Fatal gun accident sparks safety talks - WALB.com, South Georgia News, Weather, Sports

Fatal gun accident sparks safety talks

Frank Herndon, a Leesburg Police Officer and salesman at Backwoods Outdoors Frank Herndon, a Leesburg Police Officer and salesman at Backwoods Outdoors

South Georgia gun safety experts are urging gun owners to lock up their weapons and keep them out of reach of children following a fatal accident involving a 10 year-old Waycross girl.

For many Americans, the fascination with firearms starts at a young age. "Guns are like a magnet for kids. They see them on TV all the time and they pick them up," said Frank Herndon, a gun salesman at Backwoods Outdoors. 

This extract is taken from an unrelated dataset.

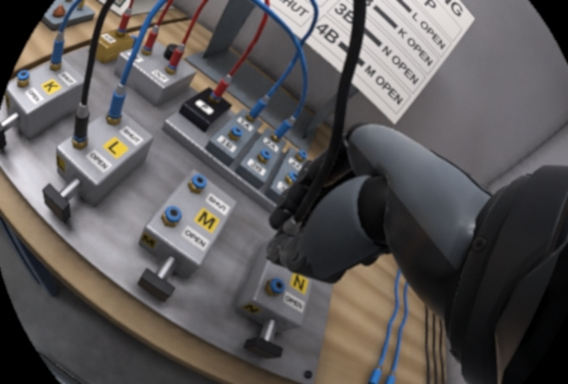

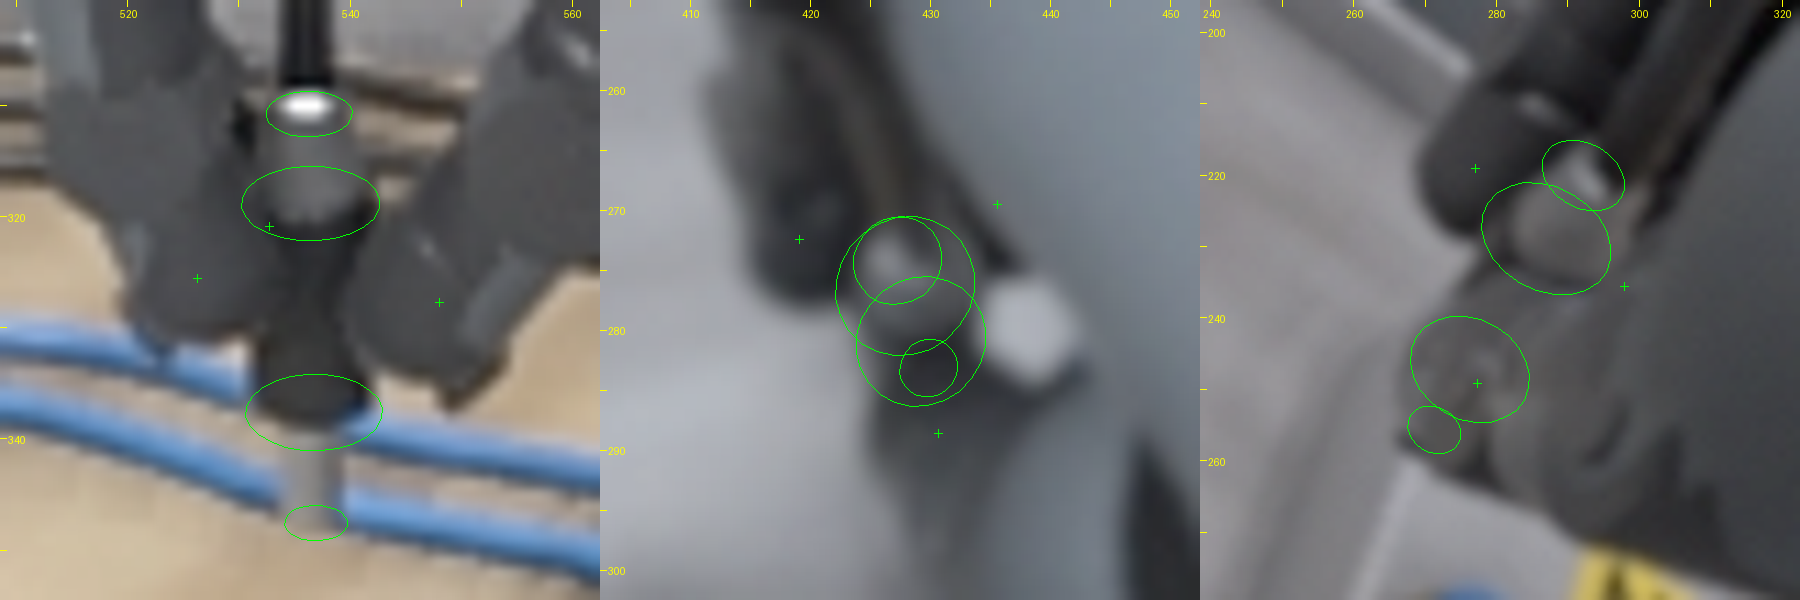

That interest claimed 10 year-old Taylor Marie Jowers' life after she asked to hold her teenage brother's 12-gage shotgun, which fired while he was unloading the weapon. Deputies arrested the victim's father when they determined he shouldn't have had weapons in the house.  Joshua Jowers has been charged with possession of a firearm by a convicted felon. Detectives seized several other guns from the home. 

"You know, why did he have it out? Where were the parents," asked Herndon. He's a Leesburg Police Officer, served in the military, and has a lot of experience with firearms. "The magazine was probably loaded in the (brother's) weapon and the chamber was empty, and when he went to open to check it, he probably put a round in the chamber," he said while demonstrating on a 12 gage shotgun in his store. 

Hernon said parental supervision and storing ammunition separate from weapons could have prevented the accident. "If you think the child is gonna be able to get to it (the gun), lock it up," he said. "Put it in a safe, or put the gun lock on it."

The Centers for Disease and Control says 62 children under the age of 14 died from accidental gunshots in 2010. Gun safety experts say every firearm should be treated as though it's loaded. To avoid any tragedies, make sure to point weapons in a safe direction before handling them.

"Learn the fundamentals of handling the weapon," Herndon said.

He said children interested in hunting should also be gradually introduced to firearms. "Don't buy a ten year-old child a .30-06," he said. "Buy them something that's size manageable for that child. Something that's gonna be easy for that child to learn how to use the safeties on it, and how to use the action of the gun." 

Herndon says gun locks offer extra protection. He said gun owners can request free replacements of safety manuals and gun locks from the weapon's manufacturer if they get lost over time.  He also gun owners to attend gun safety classes.